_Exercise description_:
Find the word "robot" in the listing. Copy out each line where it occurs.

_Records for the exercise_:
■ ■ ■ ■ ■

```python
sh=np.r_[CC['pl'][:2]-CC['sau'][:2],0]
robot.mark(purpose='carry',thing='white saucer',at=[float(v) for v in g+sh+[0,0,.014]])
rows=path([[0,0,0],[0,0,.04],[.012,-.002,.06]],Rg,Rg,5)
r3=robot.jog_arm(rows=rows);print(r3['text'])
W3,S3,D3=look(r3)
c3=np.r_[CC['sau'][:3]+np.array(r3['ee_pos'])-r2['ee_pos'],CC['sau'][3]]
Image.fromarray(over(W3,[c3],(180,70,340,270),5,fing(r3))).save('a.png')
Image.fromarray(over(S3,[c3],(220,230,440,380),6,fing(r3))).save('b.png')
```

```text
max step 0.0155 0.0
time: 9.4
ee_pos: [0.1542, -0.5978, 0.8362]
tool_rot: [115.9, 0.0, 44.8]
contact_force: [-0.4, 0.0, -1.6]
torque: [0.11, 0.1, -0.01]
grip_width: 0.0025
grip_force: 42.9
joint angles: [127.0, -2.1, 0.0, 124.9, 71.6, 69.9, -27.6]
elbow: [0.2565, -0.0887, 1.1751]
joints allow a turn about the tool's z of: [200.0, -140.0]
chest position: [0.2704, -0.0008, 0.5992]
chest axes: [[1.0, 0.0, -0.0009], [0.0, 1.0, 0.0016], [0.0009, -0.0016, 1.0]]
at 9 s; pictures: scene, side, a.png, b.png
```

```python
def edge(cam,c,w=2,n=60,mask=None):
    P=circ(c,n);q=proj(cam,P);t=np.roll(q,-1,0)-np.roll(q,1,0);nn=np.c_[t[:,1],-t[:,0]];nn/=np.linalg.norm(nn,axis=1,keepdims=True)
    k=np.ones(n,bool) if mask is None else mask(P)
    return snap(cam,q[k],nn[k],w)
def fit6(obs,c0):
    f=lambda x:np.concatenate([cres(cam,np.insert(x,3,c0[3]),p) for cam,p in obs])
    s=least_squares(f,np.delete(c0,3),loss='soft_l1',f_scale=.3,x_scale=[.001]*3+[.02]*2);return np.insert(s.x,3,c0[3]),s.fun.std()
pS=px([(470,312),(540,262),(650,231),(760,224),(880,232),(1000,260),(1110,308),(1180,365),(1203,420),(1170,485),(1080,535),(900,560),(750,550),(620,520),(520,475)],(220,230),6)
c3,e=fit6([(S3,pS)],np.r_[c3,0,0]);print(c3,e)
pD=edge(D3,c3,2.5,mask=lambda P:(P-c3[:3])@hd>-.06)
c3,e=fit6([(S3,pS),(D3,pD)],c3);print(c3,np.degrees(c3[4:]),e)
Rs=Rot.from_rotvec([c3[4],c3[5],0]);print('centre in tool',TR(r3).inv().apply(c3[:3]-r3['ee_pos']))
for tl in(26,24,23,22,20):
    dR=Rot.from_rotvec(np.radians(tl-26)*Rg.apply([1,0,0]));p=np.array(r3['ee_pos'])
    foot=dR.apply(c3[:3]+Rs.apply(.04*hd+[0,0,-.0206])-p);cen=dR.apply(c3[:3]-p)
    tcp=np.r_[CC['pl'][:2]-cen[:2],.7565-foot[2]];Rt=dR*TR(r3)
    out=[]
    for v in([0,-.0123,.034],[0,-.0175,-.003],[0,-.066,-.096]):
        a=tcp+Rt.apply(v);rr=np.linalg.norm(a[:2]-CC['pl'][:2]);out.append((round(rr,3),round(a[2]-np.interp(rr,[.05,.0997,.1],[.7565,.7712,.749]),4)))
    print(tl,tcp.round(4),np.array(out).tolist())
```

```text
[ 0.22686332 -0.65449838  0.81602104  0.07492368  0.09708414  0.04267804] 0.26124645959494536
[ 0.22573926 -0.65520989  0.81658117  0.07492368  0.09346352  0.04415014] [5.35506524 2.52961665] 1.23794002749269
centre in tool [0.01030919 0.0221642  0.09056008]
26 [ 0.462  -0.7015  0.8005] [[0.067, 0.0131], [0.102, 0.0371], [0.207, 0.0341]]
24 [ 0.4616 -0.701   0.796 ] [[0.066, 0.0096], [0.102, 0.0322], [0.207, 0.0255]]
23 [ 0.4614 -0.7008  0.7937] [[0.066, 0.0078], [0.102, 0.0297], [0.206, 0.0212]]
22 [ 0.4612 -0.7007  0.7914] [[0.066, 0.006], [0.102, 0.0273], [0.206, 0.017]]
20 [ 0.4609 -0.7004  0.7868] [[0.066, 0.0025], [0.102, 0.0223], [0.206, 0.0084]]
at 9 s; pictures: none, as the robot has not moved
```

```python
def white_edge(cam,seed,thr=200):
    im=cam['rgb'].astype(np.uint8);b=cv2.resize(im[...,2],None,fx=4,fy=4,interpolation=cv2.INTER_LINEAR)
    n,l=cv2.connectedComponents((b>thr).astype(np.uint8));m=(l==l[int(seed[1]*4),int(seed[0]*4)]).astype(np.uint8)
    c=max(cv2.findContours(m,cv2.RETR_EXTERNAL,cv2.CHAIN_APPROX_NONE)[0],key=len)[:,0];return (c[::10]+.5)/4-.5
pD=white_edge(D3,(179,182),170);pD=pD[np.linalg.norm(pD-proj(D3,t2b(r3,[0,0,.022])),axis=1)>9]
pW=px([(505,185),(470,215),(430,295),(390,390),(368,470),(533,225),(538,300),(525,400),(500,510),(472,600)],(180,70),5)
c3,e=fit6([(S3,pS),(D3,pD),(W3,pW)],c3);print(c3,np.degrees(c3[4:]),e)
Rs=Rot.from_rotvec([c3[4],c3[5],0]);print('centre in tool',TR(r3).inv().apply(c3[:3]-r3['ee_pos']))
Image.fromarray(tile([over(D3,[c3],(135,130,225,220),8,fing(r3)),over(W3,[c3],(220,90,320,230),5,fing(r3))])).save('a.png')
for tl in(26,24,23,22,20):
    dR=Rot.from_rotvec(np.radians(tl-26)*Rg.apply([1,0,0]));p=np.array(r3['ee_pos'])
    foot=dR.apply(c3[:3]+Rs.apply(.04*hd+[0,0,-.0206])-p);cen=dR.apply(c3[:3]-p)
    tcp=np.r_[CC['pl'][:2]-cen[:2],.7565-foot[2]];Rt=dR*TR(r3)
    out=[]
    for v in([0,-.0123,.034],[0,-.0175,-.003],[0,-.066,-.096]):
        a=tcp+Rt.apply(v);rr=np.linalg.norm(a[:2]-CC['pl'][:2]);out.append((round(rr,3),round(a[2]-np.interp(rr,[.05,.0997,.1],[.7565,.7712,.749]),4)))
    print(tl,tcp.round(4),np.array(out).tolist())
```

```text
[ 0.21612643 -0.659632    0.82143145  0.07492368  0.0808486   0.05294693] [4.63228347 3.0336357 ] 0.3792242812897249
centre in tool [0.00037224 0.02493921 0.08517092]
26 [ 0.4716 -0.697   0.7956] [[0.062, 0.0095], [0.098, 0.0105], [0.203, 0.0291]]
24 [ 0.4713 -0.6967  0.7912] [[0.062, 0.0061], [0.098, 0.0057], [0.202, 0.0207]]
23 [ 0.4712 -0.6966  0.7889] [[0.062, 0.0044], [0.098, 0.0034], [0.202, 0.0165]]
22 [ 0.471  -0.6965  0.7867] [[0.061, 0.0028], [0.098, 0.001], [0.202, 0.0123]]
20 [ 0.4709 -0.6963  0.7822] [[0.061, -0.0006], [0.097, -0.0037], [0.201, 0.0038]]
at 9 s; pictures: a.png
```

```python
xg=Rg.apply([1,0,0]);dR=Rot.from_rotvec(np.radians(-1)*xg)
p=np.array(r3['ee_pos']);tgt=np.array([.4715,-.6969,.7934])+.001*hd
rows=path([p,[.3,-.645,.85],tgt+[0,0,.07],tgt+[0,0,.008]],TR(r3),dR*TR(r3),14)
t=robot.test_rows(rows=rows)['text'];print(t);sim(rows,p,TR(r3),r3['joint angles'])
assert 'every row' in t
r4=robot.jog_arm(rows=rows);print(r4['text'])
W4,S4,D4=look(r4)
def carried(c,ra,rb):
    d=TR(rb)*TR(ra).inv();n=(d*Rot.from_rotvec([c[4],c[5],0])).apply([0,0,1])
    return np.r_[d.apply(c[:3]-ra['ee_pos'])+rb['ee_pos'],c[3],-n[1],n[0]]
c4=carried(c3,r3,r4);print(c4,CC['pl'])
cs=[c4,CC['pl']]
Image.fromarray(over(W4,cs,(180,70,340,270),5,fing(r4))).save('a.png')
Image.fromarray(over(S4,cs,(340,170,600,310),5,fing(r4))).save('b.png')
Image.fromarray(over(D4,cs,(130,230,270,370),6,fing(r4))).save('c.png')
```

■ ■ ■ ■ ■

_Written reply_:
robot.mark(purpose='carry',thing='white saucer',at=[float(v) for v in g+sh+[0,0,.014]])
r3=robot.jog_arm(rows=rows);print(r3['text'])
at 9 s; pictures: none, as the robot has not moved
t=robot.test_rows(rows=rows)['text'];print(t);sim(rows,p,TR(r3),r3['joint angles'])
r4=robot.jog_arm(rows=rows);print(r4['text'])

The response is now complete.